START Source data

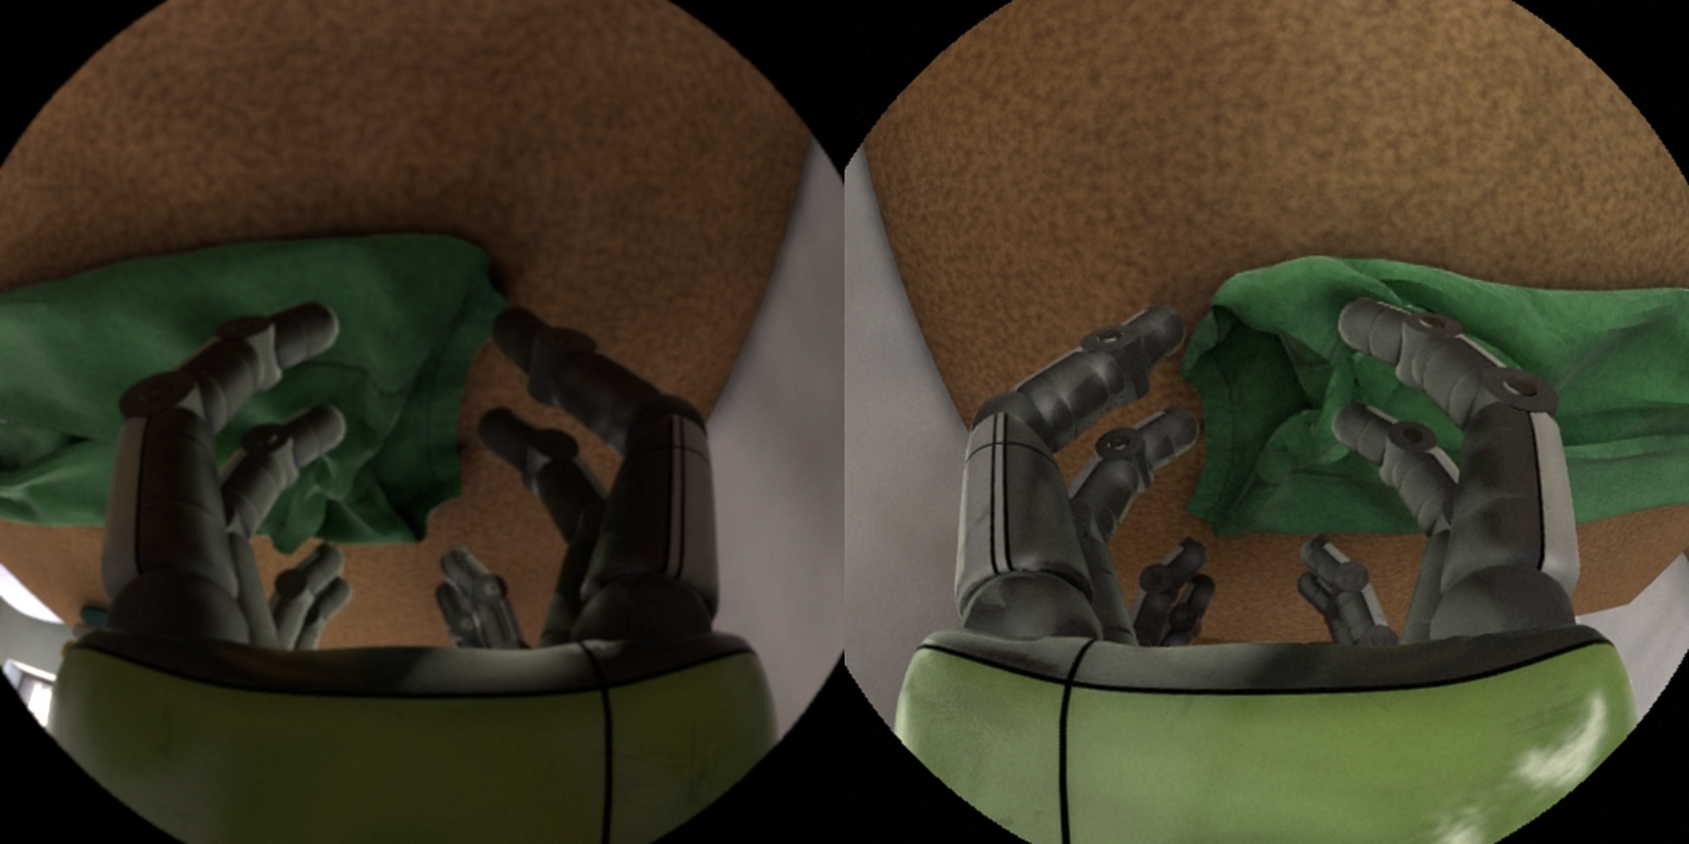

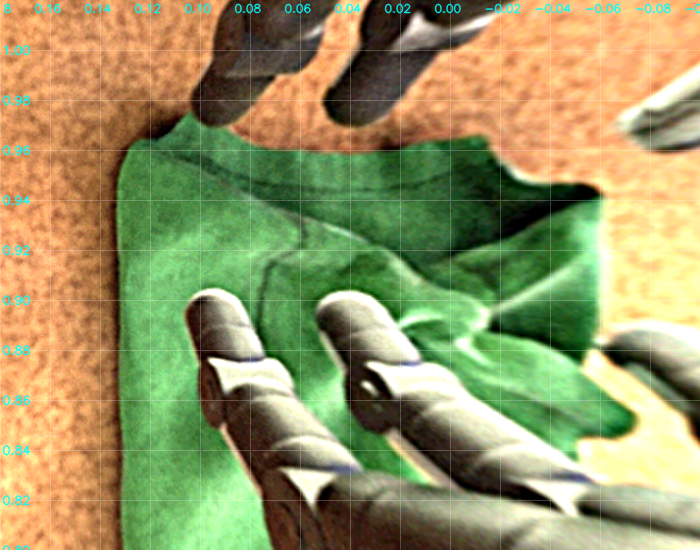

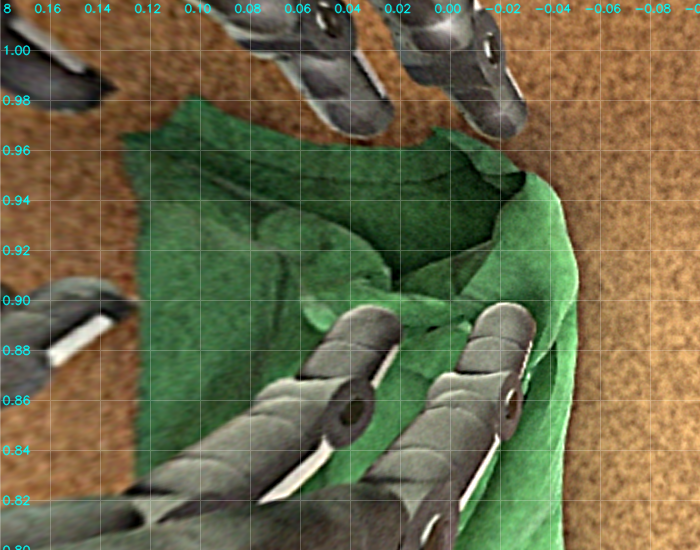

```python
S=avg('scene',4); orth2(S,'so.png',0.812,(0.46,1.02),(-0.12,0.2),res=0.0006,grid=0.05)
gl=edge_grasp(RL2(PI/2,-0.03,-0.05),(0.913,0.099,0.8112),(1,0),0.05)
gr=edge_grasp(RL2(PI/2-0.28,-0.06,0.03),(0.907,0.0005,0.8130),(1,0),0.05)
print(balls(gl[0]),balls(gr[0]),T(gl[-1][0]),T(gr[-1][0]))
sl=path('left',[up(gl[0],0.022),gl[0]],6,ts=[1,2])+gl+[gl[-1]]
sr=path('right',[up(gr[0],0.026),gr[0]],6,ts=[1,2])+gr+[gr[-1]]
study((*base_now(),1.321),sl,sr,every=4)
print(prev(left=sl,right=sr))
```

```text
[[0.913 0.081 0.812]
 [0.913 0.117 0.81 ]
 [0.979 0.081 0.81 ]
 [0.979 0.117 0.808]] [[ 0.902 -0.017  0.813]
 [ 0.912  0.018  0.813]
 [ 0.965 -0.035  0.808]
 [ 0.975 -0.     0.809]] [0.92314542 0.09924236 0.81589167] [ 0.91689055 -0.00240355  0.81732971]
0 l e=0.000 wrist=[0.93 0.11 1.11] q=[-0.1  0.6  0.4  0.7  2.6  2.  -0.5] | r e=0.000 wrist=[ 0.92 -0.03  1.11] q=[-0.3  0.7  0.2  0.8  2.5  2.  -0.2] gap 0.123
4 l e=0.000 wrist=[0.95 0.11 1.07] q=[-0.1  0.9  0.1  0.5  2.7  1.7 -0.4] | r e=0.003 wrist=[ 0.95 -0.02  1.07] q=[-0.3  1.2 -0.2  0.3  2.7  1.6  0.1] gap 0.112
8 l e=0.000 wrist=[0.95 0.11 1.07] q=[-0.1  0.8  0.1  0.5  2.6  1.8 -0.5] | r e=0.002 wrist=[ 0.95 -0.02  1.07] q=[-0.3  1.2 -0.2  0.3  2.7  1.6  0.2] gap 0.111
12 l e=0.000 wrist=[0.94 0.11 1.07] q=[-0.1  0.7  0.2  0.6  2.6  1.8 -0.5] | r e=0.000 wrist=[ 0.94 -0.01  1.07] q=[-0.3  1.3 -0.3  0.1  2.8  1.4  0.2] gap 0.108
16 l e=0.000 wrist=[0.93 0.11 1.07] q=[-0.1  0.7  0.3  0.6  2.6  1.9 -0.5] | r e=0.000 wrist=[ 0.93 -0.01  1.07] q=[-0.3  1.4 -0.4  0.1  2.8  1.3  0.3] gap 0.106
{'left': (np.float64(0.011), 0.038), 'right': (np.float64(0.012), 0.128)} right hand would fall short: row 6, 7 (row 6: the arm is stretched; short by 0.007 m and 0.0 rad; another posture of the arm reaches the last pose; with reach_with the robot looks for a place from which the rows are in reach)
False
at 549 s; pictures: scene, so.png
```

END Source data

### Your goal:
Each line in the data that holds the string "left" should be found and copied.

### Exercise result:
sl=path('left',[up(gl[0],0.022),gl[0]],6,ts=[1,2])+gl+[gl[-1]]
print(prev(left=sl,right=sr))
{'left': (np.float64(0.011), 0.038), 'right': (np.float64(0.012), 0.128)} right hand would fall short: row 6, 7 (row 6: the arm is stretched; short by 0.007 m and 0.0 rad; another posture of the arm reaches the last pose; with reach_with the robot looks for a place from which the rows are in reach)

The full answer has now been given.